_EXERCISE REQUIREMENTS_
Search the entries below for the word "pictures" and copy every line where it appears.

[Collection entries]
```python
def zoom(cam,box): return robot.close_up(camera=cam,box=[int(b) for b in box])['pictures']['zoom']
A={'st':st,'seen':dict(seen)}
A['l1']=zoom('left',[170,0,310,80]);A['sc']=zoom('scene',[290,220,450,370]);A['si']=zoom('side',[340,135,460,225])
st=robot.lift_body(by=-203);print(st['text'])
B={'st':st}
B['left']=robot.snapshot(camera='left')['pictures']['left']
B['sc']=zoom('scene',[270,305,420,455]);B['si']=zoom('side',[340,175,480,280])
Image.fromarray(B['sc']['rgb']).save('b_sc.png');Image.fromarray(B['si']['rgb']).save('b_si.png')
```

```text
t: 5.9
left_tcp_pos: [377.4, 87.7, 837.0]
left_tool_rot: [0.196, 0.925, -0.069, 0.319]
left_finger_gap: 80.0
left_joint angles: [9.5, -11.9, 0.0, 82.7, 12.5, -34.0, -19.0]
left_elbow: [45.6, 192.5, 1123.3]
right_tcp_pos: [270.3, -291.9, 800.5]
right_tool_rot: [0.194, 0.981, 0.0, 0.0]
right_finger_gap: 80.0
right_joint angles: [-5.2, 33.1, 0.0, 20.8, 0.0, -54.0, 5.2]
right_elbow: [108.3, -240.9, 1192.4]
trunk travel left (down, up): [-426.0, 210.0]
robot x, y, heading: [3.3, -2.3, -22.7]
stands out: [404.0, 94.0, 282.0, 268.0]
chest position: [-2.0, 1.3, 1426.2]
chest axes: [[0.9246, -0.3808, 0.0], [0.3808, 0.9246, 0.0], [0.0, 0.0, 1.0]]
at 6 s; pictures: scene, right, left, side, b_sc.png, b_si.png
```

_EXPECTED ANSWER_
def zoom(cam,box): return robot.close_up(camera=cam,box=[int(b) for b in box])['pictures']['zoom']
B['left']=robot.snapshot(camera='left')['pictures']['left']
at 6 s; pictures: scene, right, left, side, b_sc.png, b_si.png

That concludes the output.